En un centro comercial en Bogotá paseaba distraído alguien que de pronto fijó su atención en un enorme cuadro expuesto en uno de los pasillos. Era una representación de Cristo, similar a las miles que la iconografía eurocentrista nos ha inoculado por centurias, pero esta en particular llamaba la atención por el enorme tamaño y los detalles en el trazo. Era un cuadro inmenso, de poco más de dos metros, que te hacía incluso pensar en cómo haría el eventual comprador para llevarlo a casa. El paseante por mera curiosidad preguntó el costo, y el autor le respondió, como era de suponer, con una cifra en millones.

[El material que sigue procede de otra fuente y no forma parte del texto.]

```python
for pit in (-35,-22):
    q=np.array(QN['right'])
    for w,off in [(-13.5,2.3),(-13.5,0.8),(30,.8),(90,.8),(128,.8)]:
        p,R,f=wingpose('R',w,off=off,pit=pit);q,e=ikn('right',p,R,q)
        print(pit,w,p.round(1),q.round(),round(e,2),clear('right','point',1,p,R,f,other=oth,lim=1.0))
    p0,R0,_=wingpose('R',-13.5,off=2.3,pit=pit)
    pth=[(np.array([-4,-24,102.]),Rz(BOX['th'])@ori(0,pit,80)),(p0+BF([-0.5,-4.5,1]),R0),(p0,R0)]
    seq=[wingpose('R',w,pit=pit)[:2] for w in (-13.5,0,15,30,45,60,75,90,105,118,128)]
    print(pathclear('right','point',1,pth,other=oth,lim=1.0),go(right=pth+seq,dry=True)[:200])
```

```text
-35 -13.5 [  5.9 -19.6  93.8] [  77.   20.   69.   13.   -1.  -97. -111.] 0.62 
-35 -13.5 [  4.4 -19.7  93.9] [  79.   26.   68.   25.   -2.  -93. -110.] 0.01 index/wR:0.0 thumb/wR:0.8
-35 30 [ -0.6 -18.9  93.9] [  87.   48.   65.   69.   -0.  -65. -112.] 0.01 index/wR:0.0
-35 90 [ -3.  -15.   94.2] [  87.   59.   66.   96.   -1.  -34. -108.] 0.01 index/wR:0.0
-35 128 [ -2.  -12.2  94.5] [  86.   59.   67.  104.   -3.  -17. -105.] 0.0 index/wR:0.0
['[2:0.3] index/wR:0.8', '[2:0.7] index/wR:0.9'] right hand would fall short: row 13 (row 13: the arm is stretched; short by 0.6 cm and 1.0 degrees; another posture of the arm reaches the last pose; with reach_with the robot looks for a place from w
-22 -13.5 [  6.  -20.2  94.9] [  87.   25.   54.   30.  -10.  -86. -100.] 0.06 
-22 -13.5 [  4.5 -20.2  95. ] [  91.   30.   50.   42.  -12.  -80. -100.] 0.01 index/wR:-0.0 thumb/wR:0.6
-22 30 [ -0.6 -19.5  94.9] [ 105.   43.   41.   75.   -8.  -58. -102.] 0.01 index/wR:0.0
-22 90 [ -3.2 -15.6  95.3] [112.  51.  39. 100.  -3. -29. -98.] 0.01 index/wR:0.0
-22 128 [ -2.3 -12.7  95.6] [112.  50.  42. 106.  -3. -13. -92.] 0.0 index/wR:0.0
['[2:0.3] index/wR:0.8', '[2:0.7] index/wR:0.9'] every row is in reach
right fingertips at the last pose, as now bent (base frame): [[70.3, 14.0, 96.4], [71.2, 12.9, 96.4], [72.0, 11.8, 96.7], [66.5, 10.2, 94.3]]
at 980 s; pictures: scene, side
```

Cuando ya nuestro personaje se disponía a seguir su camino, el mismo autor le ofreció el afiche del cuadro por unos pocos miles, incluido cómodo estuche para llevarlo hasta en bus.
La anécdota, por completo real, transporta inmediatamente a la vieja discusión sobre el valor de la obra en la era de la reproductibilidad técnica, tal y como lo abordó el filósofo alemán Walter Benjamin hace ya casi un siglo. Se discute si esa supuesta “pérdida del aura” de la obra de arte, ligada a que ya no es única sino, y precisamente, reproducible; le resta lo que se entiende como “valor cultural”. ¿El goce de la obra está en enfrentarse al original? ¿No haber ido al Louvre impide emocionarse con una imagen de “La Gioconda”? ¿Qué sería de la música, la literatura o la poesía sin la reproductibilidad técnica? O mejor,
¿De quién serían?
Es claro igualmente, y así está registrado en numerosos ensayos y estudios de la obra de Benjamin y autores posteriores, que esta reproductibilidad técnica, en especial la de las imágenes, ha transformado las relaciones sociales. La fotografía, el cine y la televisión cambiaron a la humanidad; misma que ahora ve como esa reproductibilidad técnica le ha dado paso a una “ubicuidad técnica”, con nosotros en tiempo real interactuando desde las redes digitales y/o dispositivos móviles con muchas personas en distintas partes del mundo. Y si era menester preguntarse por el valor cultural de la obra unitaria, es igualmente válido preguntarse hoy si el “valor” que le estamos dando a las relaciones sociales viene dado por la proximidad física o por la interacción mediada. ¿Llegará el día en que lo censurable sea el levantar la mirada de la pantalla para saludar a quien físicamente tenemos al frente? ¿Cómo vamos a manejar la idea de estar “permanentemente dispuestos y atentos” que la interacción mediada trae consigo? ¿Será posible desconectarse? ¿Nos será suficiente la interacción mediada al punto de prescindir de la proximidad física? ¿Terminará por desaparecer nuestro “yo” en el mundo real para darle paso a un “yo” imaginado y existente en lo virtual? En ese momento, ¿Cómo se definirá lo real?
Mientras lo resolvemos, y al igual que el cuadro del primer párrafo, estamos disponibles en cómodos estuches y nos llevan hasta en el bus. No es ni bueno ni malo porque sí. Es lo que es, y es inevitable. Somos nuestro propio afiche.